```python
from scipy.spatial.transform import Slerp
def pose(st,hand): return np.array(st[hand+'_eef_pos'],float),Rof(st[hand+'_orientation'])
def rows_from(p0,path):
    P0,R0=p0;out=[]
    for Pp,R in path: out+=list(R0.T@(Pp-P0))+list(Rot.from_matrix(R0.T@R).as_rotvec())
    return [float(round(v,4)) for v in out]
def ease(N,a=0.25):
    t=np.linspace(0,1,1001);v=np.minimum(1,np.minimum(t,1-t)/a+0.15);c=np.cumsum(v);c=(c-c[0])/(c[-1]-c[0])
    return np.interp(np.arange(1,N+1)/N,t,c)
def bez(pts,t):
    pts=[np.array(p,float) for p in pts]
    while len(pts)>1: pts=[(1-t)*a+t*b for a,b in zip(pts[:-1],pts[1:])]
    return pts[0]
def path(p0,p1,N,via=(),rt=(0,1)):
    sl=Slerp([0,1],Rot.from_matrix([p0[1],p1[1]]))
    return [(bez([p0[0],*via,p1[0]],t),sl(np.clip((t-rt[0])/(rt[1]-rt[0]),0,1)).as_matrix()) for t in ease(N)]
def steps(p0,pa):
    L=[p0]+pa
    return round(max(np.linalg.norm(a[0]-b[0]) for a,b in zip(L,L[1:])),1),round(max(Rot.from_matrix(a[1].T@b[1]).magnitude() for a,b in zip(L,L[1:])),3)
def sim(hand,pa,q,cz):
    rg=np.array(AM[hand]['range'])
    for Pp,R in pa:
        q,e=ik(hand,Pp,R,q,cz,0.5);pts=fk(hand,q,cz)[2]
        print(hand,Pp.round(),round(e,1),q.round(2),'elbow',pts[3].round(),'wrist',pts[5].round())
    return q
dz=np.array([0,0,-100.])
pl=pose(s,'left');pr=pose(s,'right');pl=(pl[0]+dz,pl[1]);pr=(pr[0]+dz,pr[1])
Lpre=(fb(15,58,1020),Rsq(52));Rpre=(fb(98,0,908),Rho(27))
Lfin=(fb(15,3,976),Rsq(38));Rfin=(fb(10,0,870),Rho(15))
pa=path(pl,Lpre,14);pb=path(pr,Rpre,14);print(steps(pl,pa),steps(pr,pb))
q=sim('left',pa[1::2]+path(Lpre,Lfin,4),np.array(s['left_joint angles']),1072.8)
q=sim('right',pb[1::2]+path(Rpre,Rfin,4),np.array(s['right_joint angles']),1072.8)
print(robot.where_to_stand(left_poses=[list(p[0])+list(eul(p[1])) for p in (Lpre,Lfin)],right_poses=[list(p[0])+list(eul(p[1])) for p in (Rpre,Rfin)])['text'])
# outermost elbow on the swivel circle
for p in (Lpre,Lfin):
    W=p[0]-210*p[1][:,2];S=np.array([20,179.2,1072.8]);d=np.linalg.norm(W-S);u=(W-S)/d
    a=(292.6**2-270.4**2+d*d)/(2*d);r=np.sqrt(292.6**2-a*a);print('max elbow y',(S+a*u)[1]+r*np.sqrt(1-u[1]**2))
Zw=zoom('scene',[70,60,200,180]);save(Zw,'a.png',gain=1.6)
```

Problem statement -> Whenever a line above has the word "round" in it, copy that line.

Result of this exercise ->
    return [float(round(v,4)) for v in out]
    return round(max(np.linalg.norm(a[0]-b[0]) for a,b in zip(L,L[1:])),1),round(max(Rot.from_matrix(a[1].T@b[1]).magnitude() for a,b in zip(L,L[1:])),3)
        print(hand,Pp.round(),round(e,1),q.round(2),'elbow',pts[3].round(),'wrist',pts[5].round())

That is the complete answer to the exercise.